Wednesday, 6 May 2009

JVCD [* * * * * *]


Jean Claude Van Damme's incredibly difficult to write about. For me. He's a hunk, an animal activist with a passion - he goes straight to the top of my list for droolworthy.

But his life's been a mess, as is his career. His personal life is screwy, been divorced 4 times, bitterly. He's got just the kind of male attitude I hate - over the top insensitive and colouring all it touches with a rough monochrome self-centered brush. Bipolar.

Sued several times and criticized as a fake action star (falsely - he's a fighter), he's been unable to shake off his french accent which has affected his career. The media hate him and his fans, like me, try as I might, can't find anything to prove he's wonderful inside. He's handled his life as poorly as any of us.

You'd think he couldn't make a bad movie until you see the junk he's acted in. Not just junk movies, but incredibly juvenile over-acting to go with the b-grade beef-flicks. I felt martyred to even have to watch them.;/

AND THEN ... he makes JVCD!! What a treat. A wonderful view into the world of a 47 yr old man.

The movie is autobiographical with some farce to bring out the elements. You see a larger-than-life star image juxtaposed on an ordinary man. JVCD comes at the end of Van Damme's emotional, financial, career struggles. Things have spiralled out of control so far that they're irretrievable. You see his world from his eyes: his inability to break into Hollywood, his court battles, the media, the uncomprehending fans, his financial ruin; and his helplessness to change anything but his own perception of events.

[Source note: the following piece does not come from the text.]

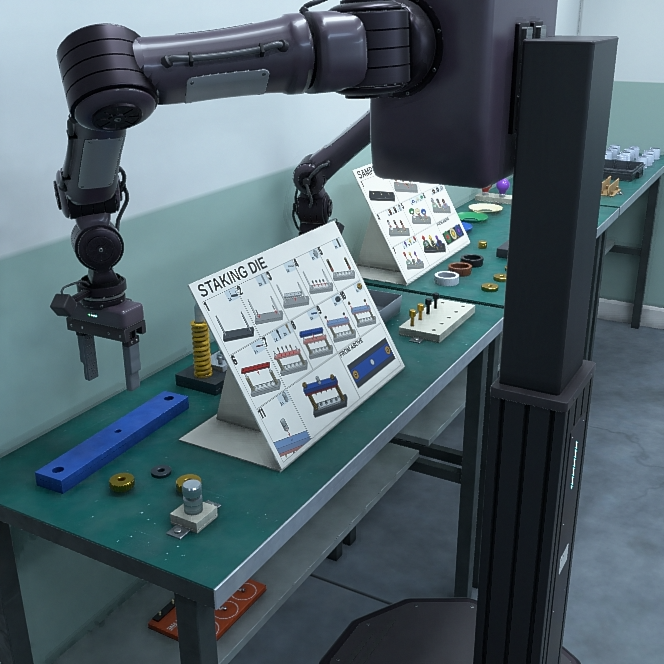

In the movie he walks into a bank robbery. They force him to pretend that he's taken the bank hostage. He's as helpless as any victim against their guns, kickboxing is just useful entertainment for the real bad guys.

His parents are called by the police to appeal to him. You can see how shattered he is when he realises his parents believed him capable of such a thing, when they should know him better. How many of us have gone through this ... it's as traumatic as any other event in one's life.

He's starkly honest in an emotionally exhausted monologue that almost reduced him, and me, to tears.

The whole movie is superb, showcasing his range as an actor for the first time, in a very cynical and tired tarantino-style of movie-making. The sepia colours are perfectly middle-aged for a 47 yr old view of life. This is how we all look back at our lives. It's a one-way street of chain-reactions, as unstoppable as nuclear fission in a star.